In MySQL Workbench 6.0 two new additions have been made to the supported RDBMS sources list in the Migration Wizard: Sybase SQLAnywhere and SQLite. In this tutorial I’m going to show you how to migrate your Sybase SQLAnywhere databases to MySQL.
As usual, we’ll start with a couple assumptions:
You have MySQL Workbench 6.0 installed.
You have a running Sybase SQLAnywhere database in your local computer (i.e. the computer where you are running MySQL Workbench. I’ll be using the demo database that Sybase distributes with SQLAnywhere 12.
A running MySQL Server instance with proper user access is available and you are able to connect to it from MySQL Workbench.
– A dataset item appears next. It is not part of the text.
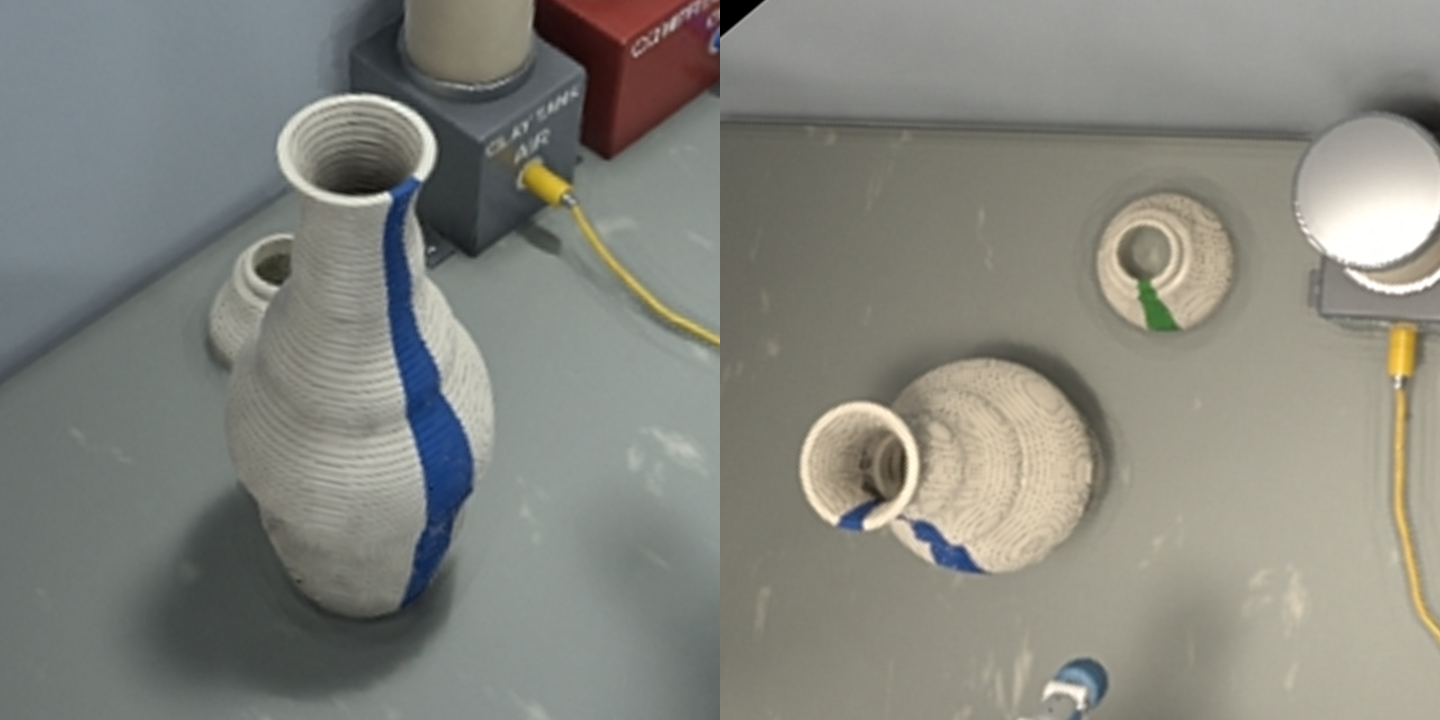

The Migration Wizard supports MySQL versions from 5.1 onwards so make sure you have a supported version. For this tutorial I’m using MySQL Server 5.6.12 CE installed in a virtual box inside my home network.
One cool new feature we’ve added to the MySQL Migration Wizard in the 6.0 release is its ability to use Python DB API modules to communicate with the source RDBMSes. We are not abandoning ODBC, but we want you to have more options (= more freedom) for connecting to your source RDBMSes. As it turns out, some RDBMSes don’t provide ODBC drivers compatible with iODBC, the ODBC driver manager that we officially support for Linux and Mac OS X. And, saddly, one of these RDBMSes is Sybase SQLAnywhere.
If you are a Windows user, you’ll be better off by downloading the SQL Anywhere ODBC driver from the Sybase website and using it instead of the sqlanydb module.